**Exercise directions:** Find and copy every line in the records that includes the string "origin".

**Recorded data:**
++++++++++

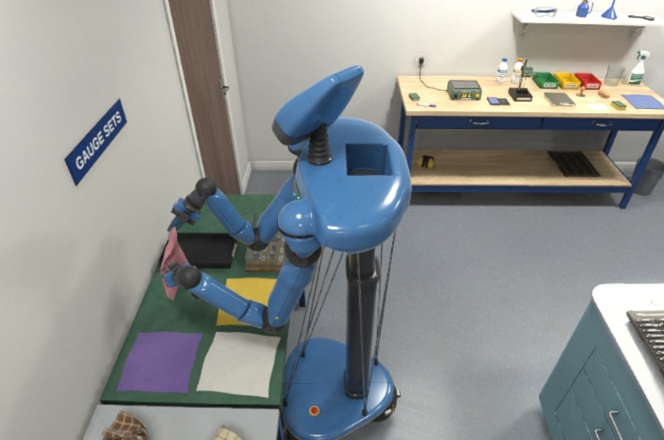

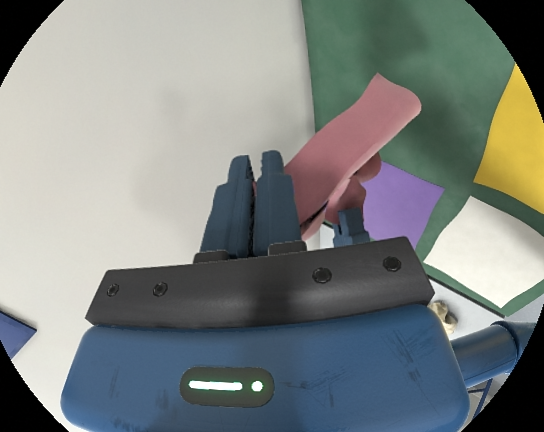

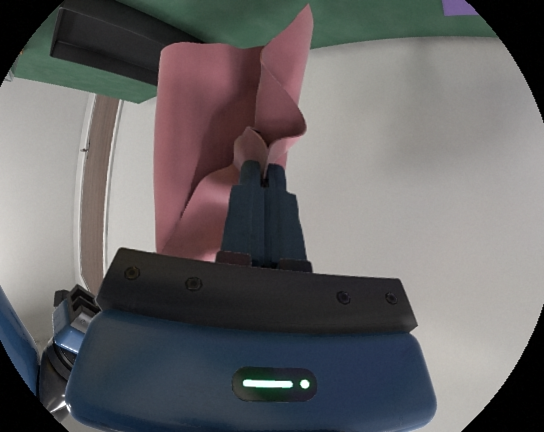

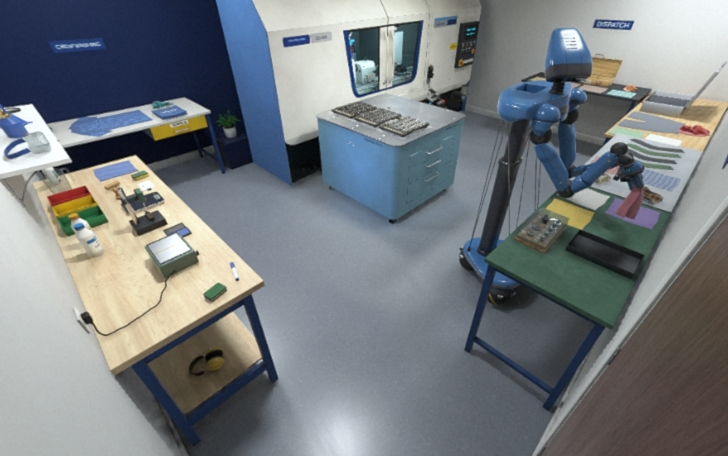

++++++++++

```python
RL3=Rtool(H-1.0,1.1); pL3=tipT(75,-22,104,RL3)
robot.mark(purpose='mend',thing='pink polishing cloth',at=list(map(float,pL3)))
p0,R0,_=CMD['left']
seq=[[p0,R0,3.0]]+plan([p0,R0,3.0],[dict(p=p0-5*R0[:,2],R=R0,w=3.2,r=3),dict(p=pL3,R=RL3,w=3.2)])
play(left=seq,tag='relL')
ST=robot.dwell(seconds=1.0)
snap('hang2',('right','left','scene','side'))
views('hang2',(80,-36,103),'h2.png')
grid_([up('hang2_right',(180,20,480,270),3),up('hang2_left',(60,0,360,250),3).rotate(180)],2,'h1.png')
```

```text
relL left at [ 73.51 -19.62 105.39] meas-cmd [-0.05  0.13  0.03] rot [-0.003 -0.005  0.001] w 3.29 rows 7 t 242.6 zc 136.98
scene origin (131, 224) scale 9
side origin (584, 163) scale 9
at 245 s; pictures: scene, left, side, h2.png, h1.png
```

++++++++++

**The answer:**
scene origin (131, 224) scale 9
side origin (584, 163) scale 9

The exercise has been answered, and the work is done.